June 1 rolled by, and even though there was a threat they would close on that date, FAST Ambulance Service is still rolling on the roads and plans to be until at least Sept. 11.
The service agreement the company had with Ashley County Medical Center, which allowed the hospital to help the financially struggling ambulance provider break even each month, ended May 31.
The Hamburg City Council voted last week, however, to increase the city’s subsidy to FAST in an attempt to prevent the service from going out of business until the sales tax can be approved and revenue collected.
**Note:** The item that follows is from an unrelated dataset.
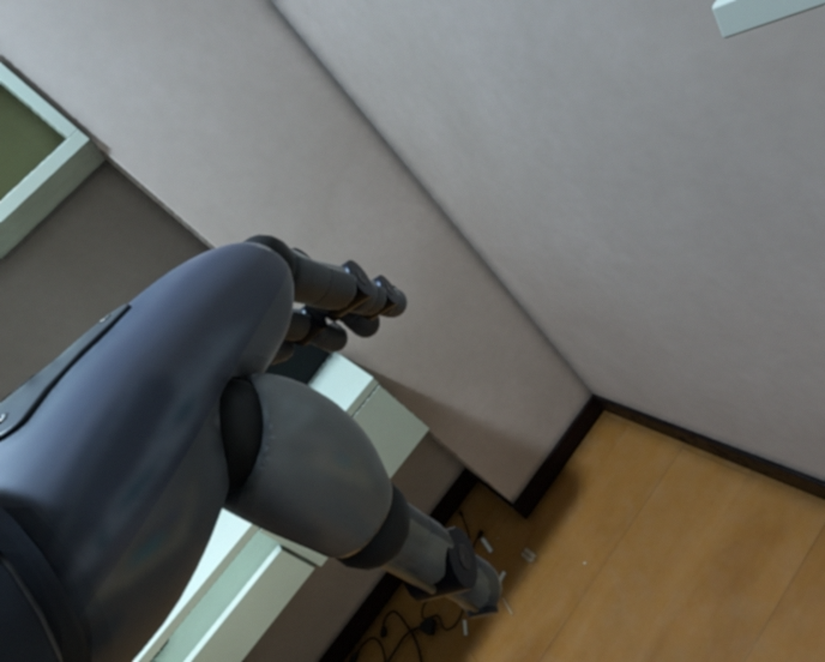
Prior to the Tuesday night meeting, the city allocated $1,000 a month to FAST in conjunction with payments made by the county. The county, however, has removed funding.
At the same city meeting, the council also approved an ordinance to schedule a special election for the voters to decide whether to implement a one percent sales tax to fund a municipal ambulance. The special election was set for Sept. 11.
According to the ordinance, the sales tax, should the voters adopt it, would be used to fund the operating expenses of an ambulance service to be operated by or on behalf of the city and the acquisition of equipment and improvements for the operations of the service.
Hamburg Mayor Dane Weindorf said despite the Ashley County Quorum Court’s move to begin accepting bids for ambulance service in the county outside the coverage area of the Crossett Fire Department, the City of Hamburg will still move forward with its own service.
Weindorf said that the city will seek additional support from a United States Department of Agriculture grant of $75,000 to help equip its ambulance units.
City Attorney Paul Keith said with the adoption of the resolution and the establishment of the special election, the only thing left for the council to do is “engage the citizens to adopt the sales tax.”
The council also approved a resolution approving engagement of counsel for services related to the sales tax.